Got Questions describes it this way– “The phrase “day of the Lord” usually identifies events that take place at the end of history (Isaiah 7:18-25) and is often closely associated with the phrase “that day.” One key to understanding these phrases is to note that they always identify a span of time during which God personally intervenes in history, directly or indirectly, to accomplish some specific aspect His plan.”

It is not just one Day but a span of time, and we are told that span of judgment time will be either 7 or three and a half years (depending again on your interpretation of the Tribulation period). (Dan 9:27). The Joel verse begins by saying “After this”. After what? The day of the Lord. So the dreaming and prophesying is not during the Tribulation but after: the Millennium period. Further, the prophecy speaks of survivors.

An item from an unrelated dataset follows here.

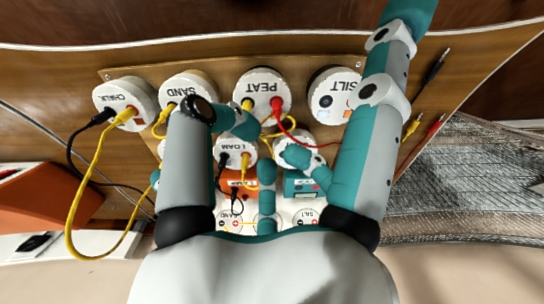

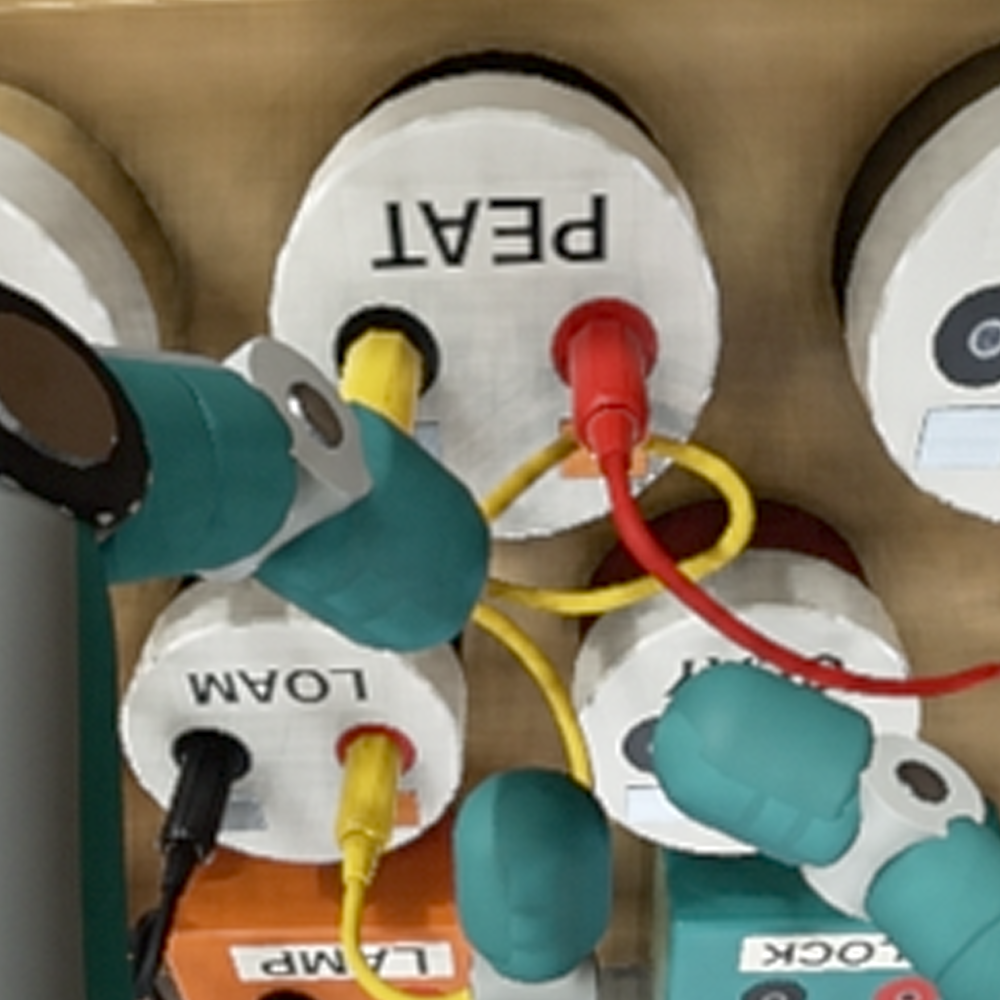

Finally, some people say that the dreaming and prophesying began at Pentecost and continues through the Tribulation, that it encompasses the entire Church Age period. I discount that interpretation because the entire Church Age period has not been the Day of the Lord. Also, it leaves the canon open for all manner of personal experience to be placed alongside the bible. We do have a kind of Charismatic Chaos going on now as a result of so many people deciding that is what the Joel verse means. People say they are prophets and others say that are having dreams and their experience is placed not only alongside but higher than the bible itself. Phil Johnson recounts the chaos that results when this happens: “They speak of Scripture as the “dead letter,” compared to their modern prophecies, which they believe are “fresh and living words” from God. So they have effectively subjugated Scripture to questionable phenomena.”

No, I believe the context of the verse shows us that the dreaming and prophesying will occur after the Tribulation, after the time when the sun was darkened and the pillars of fire came. After the survivors whom the LORD calls. After The Day. Not now.

Besides, why rely on dreams and prophesies of some person as proof of Jesus’s work in the world, when their source cannot be 100% guaranteed? And when the bible as source, CAN?